Older Christmas tree lights usually consisted of many low voltage filament bulbs in series. So a set of 80 lights might consist of 80 bulbs rated at 3V each, 80 x 3V being 240V, the standard mains voltage.

In the same way, you can connect batteries in series. For example, a 9V battery consists of 6 cells of 1.5V each. With each cell pushing behind the next, the voltages add up. Likewise, a 12V lead-acid car battery consists of 6 cells of 2V each. (But beware, if you mix cells of different types or different ages, when the weakest runs out, the others will continue to foce a current through it, and will very likely cause it damage, and possibly to leak.)

The relationship between the current through a LED or a filament bulb and the voltage isn't simple, and so let's think about resistors. In these, twice the voltage produces exactly twice the current. So if you connect two resistors in series across a battery, the total battery voltage will be divided between the two according to their resistances.

For example, if you connect a 100Ω and a 200Ω resistor in series across a 3V battery and measure the voltage across each resistor, you will find 2V across the 200Ω resistor, and 1V across the 100Ω resistor, totalling 3V.

Such an arrangement is therefore sometimes called a voltage divider. This is how the volume control in an older radio works. The audio signal is presented across the ends of a carbon track in the volume control, having a certain resistance, and usually arranged as ¾ of a circle centred on the volume control spindle. As you turn up the volume from zero, a contact moves progressively from the bottom of the track, where there is no voltage, to the top, where the full voltage of the audio signal is present. A third of the way up, it will tap off a third of the signal, and so on.

Parallel circuits

In a parallel circuit, the current can flow through each and every one of several parallel paths.

All the lights and their switches, and the electrical appliances in a house are connected in parallel across the incoming mains supply. Whereas in a series connection, the voltage is divided between the connected components, in a parallel circuit, the current is similarly divided according to the resistance of each, with the most going to the lowest resistance (and more powerful) devices such as an electric kettle, and much less to higher resistance items such as a low energy light bulb. So the total current drawn is the sum of the currents through each path.
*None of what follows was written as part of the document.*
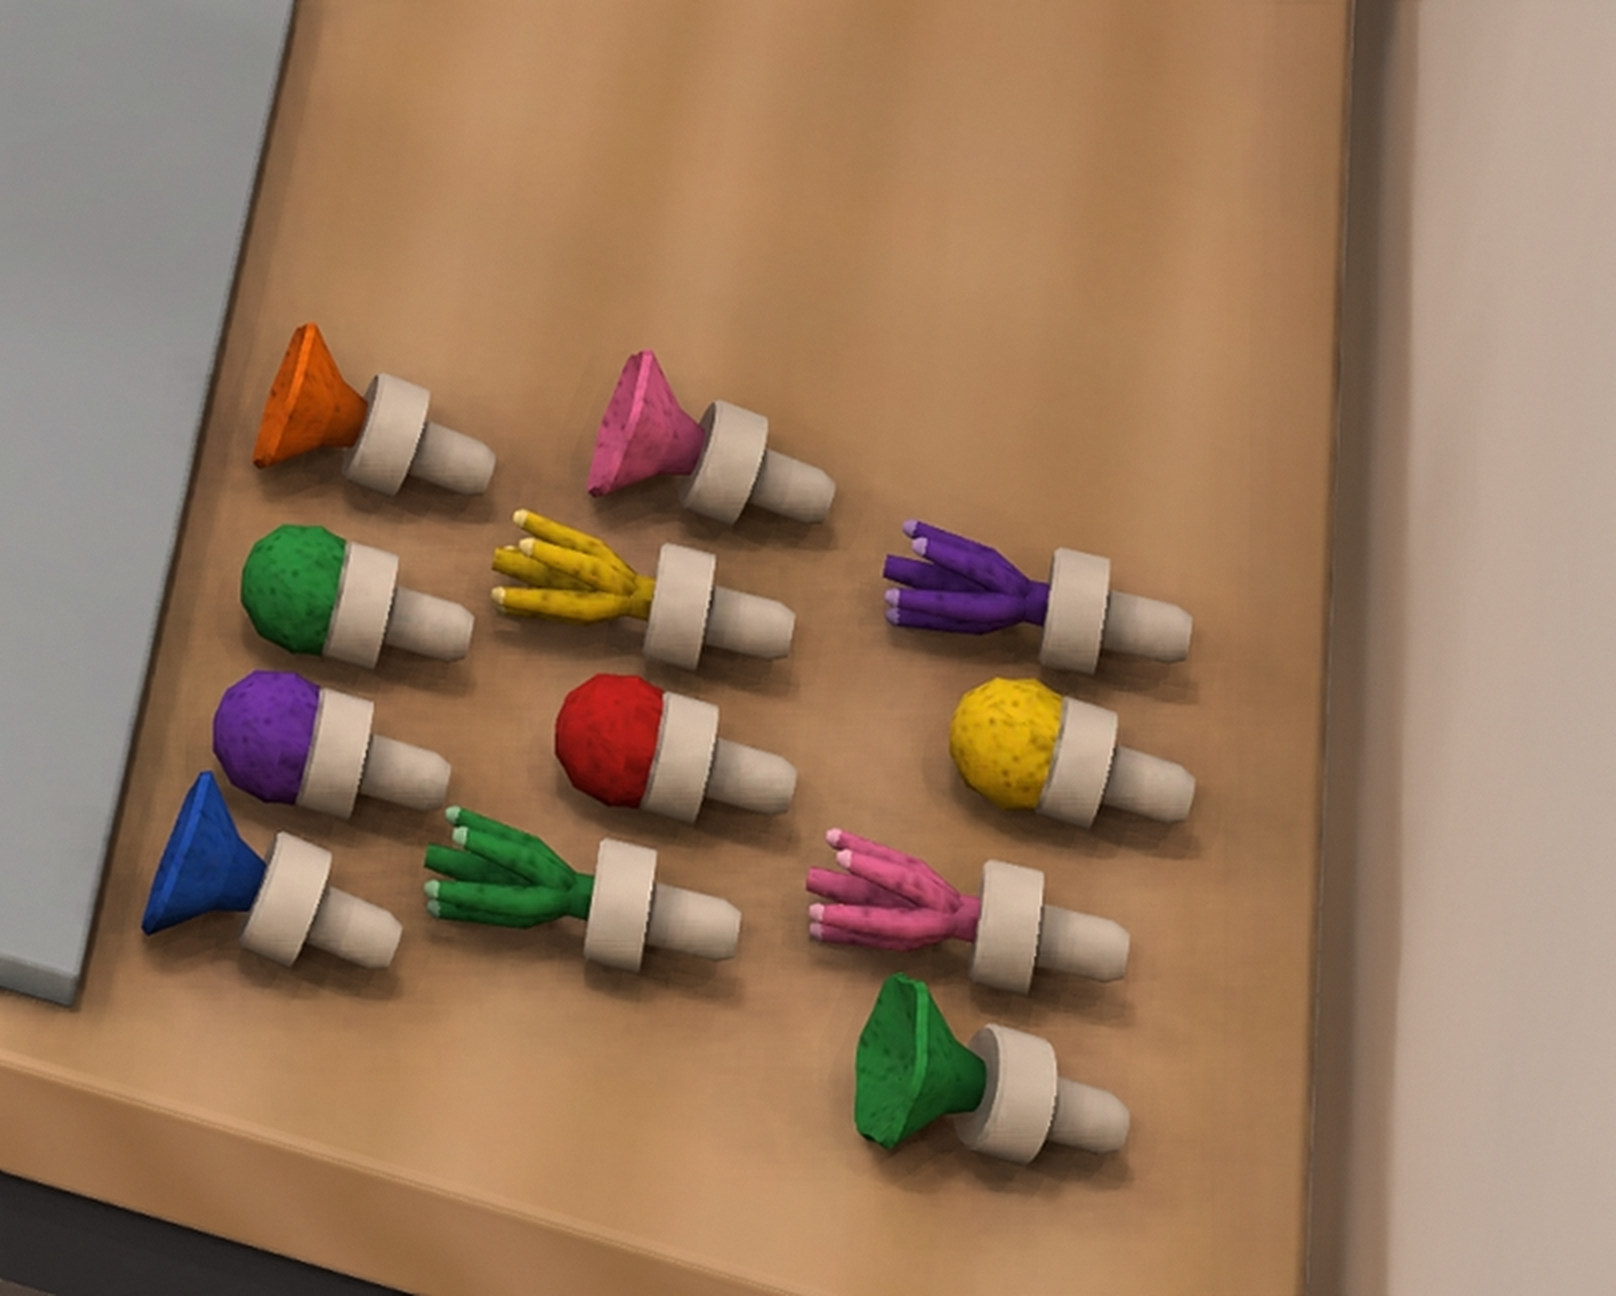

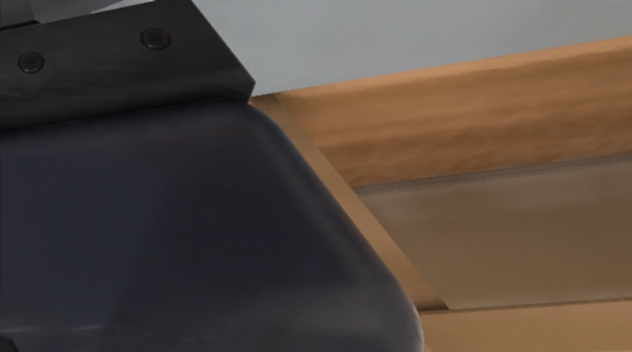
Batteries are sometimes connected in parallel when a heavier current or greater capacity is required than a single battery can supply. But they must be of the same type and state of charge, otherwise the stronger will drive a current, possibly damagingly large, into the weaker. Larger capacity laptop batteries and electric bike batteries, often have 2 or more cells connected in parallel, and multiple such groups in series to provide a larger voltage. Special charging circuits are required to ensure that all cells are charged to the same level and to shut down the entire battery if a significant discrepancy arises due to battery wear or failure.

Serial and parallel circuits, and logic gates

Computers are constructed out of large numbers of logic gates, each performing one or a combination of three basic functions. An OR gate produces an output representing "True" or "1" if any of 2 or more inputs (input 1 OR input 2...) has such a value, otherwise produces an output of "False" or "0". An AND gate is similar but only produces a "True" or "1" output if all the inputs (input 1 AND input 2 ...) are "True" or "1". A NOT gate has a single input, and produces an output which is the opposite of the input.

If you connect a battery to a bulb via two or more switches in parallel, the bulb will light if any one or more of the switchs are closed, so completing the circuit. This is essentially how an OR gate in a computer works.

Alternatively, if you connect the battery to the bulb via 2 or more switches in series, the bulb will only light if all the switches are closed. This is how an AND gate works.